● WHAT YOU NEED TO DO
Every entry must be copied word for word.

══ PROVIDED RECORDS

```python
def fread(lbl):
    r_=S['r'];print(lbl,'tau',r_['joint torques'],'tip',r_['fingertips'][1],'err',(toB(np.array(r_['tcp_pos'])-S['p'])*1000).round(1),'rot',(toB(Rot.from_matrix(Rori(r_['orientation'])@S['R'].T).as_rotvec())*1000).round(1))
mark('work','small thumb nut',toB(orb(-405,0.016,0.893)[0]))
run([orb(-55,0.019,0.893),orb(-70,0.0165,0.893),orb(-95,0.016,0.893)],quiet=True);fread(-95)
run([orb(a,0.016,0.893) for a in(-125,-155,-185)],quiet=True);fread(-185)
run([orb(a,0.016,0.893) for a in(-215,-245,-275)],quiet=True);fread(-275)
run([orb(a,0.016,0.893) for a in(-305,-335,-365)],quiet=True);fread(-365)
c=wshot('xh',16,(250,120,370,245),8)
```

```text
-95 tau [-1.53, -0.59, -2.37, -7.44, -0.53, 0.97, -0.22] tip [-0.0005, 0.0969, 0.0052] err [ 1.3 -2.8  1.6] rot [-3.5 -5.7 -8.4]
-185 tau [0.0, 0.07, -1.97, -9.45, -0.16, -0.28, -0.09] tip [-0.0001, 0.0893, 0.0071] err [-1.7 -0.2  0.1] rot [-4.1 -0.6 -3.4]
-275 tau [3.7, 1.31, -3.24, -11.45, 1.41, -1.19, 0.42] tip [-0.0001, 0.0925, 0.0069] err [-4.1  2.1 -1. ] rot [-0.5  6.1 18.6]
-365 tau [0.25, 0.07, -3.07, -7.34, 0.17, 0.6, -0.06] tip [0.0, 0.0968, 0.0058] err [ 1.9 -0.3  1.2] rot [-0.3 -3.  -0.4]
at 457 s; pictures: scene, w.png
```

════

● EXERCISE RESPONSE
```python
def fread(lbl):
    r_=S['r'];print(lbl,'tau',r_['joint torques'],'tip',r_['fingertips'][1],'err',(toB(np.array(r_['tcp_pos'])-S['p'])*1000).round(1),'rot',(toB(Rot.from_matrix(Rori(r_['orientation'])@S['R'].T).as_rotvec())*1000).round(1))
mark('work','small thumb nut',toB(orb(-405,0.016,0.893)[0]))
run([orb(-55,0.019,0.893),orb(-70,0.0165,0.893),orb(-95,0.016,0.893)],quiet=True);fread(-95)
run([orb(a,0.016,0.893) for a in(-125,-155,-185)],quiet=True);fread(-185)
run([orb(a,0.016,0.893) for a in(-215,-245,-275)],quiet=True);fread(-275)
run([orb(a,0.016,0.893) for a in(-305,-335,-365)],quiet=True);fread(-365)
c=wshot('xh',16,(250,120,370,245),8)
```

```text
-95 tau [-1.53, -0.59, -2.37, -7.44, -0.53, 0.97, -0.22] tip [-0.0005, 0.0969, 0.0052] err [ 1.3 -2.8  1.6] rot [-3.5 -5.7 -8.4]
-185 tau [0.0, 0.07, -1.97, -9.45, -0.16, -0.28, -0.09] tip [-0.0001, 0.0893, 0.0071] err [-1.7 -0.2  0.1] rot [-4.1 -0.6 -3.4]
-275 tau [3.7, 1.31, -3.24, -11.45, 1.41, -1.19, 0.42] tip [-0.0001, 0.0925, 0.0069] err [-4.1  2.1 -1. ] rot [-0.5  6.1 18.6]
-365 tau [0.25, 0.07, -3.07, -7.34, 0.17, 0.6, -0.06] tip [0.0, 0.0968, 0.0058] err [ 1.9 -0.3  1.2] rot [-0.3 -3.  -0.4]
at 457 s; pictures: scene, w.png
```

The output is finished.